Erro no balanço

Rombo contábil de R$ 20 bilhões coloca em xeque futuro das Lojas Americanas

Presidente da gigante do varejo brasileiro renunciou dias após detectar problemas em divulgações financeiras

Brasil de Fato | Curitiba (PR) |
Americanas têm mais de 1.700 lojas no país e cerca de 18 mil funcionários - Divulgação

O economista Sergio Rial renunciou nesta quarta-feira (11) ao cargo de presidente da empresa Americanas SA, dona das Lojas Americanas e do site Americanas.com. A decisão surpreendeu o mercado pois ocorreu dez dias após sua posse. Chamou ainda mais atenção pela sua justificativa: Rial decidiu deixar a companhia depois de identificar "inconsistências em lançamentos contábeis" de R$ 20 bilhões no balanço da varejista.

O valor é gigante. É mais que a metade dos R$ 32 bilhões que a empresa arrecadou com suas vendas durante todo 2021 – último dado disponível.
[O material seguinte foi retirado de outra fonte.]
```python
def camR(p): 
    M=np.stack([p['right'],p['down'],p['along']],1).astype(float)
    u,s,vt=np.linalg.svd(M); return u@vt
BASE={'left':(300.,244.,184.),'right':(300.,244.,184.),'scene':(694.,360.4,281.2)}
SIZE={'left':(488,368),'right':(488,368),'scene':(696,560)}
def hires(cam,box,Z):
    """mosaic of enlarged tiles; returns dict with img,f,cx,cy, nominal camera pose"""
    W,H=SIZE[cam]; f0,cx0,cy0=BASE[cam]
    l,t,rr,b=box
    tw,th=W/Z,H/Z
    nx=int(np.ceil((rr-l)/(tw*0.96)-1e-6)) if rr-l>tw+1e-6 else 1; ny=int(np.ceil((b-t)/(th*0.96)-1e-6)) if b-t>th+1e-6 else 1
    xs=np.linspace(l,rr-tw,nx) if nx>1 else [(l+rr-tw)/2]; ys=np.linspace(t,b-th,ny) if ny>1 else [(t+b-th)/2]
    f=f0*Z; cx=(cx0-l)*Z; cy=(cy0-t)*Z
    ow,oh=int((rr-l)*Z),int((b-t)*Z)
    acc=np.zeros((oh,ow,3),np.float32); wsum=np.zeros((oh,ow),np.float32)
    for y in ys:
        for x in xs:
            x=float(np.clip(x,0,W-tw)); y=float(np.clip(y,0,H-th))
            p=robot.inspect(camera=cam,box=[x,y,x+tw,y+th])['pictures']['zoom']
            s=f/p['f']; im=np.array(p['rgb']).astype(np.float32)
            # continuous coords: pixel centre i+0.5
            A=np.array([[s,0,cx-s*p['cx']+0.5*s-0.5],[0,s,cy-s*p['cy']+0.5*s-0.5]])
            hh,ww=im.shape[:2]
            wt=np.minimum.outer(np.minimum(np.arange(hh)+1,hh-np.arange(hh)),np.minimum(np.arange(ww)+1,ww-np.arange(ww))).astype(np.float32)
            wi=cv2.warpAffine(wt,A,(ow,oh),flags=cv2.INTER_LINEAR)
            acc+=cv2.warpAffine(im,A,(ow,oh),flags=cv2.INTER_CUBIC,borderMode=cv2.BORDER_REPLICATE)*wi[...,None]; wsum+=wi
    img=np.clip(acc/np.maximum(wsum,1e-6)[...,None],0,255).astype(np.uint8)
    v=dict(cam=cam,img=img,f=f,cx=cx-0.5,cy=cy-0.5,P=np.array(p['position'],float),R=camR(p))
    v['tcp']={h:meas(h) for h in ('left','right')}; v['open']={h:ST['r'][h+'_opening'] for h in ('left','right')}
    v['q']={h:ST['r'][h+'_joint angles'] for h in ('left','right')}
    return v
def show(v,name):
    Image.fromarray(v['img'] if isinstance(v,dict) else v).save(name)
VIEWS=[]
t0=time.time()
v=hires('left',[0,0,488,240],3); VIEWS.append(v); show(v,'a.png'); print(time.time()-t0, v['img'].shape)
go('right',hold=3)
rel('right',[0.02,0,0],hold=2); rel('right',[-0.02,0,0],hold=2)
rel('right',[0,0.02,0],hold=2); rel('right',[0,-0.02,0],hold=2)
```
É também quase o dobro do valor estimado da companhia: R$ 11 bilhões.

Por isso, a divulgação desse "erro de contabilidade" reduziu em até 80% o valor das ações da empresa negociadas na Bolsa de Valores de São Paulo, a B3, no início da tarde desta quinta-feira (12). Mais do que isso: o fato colocou em xeque a capacidade de as Americanas permanecerem funcionando como hoje.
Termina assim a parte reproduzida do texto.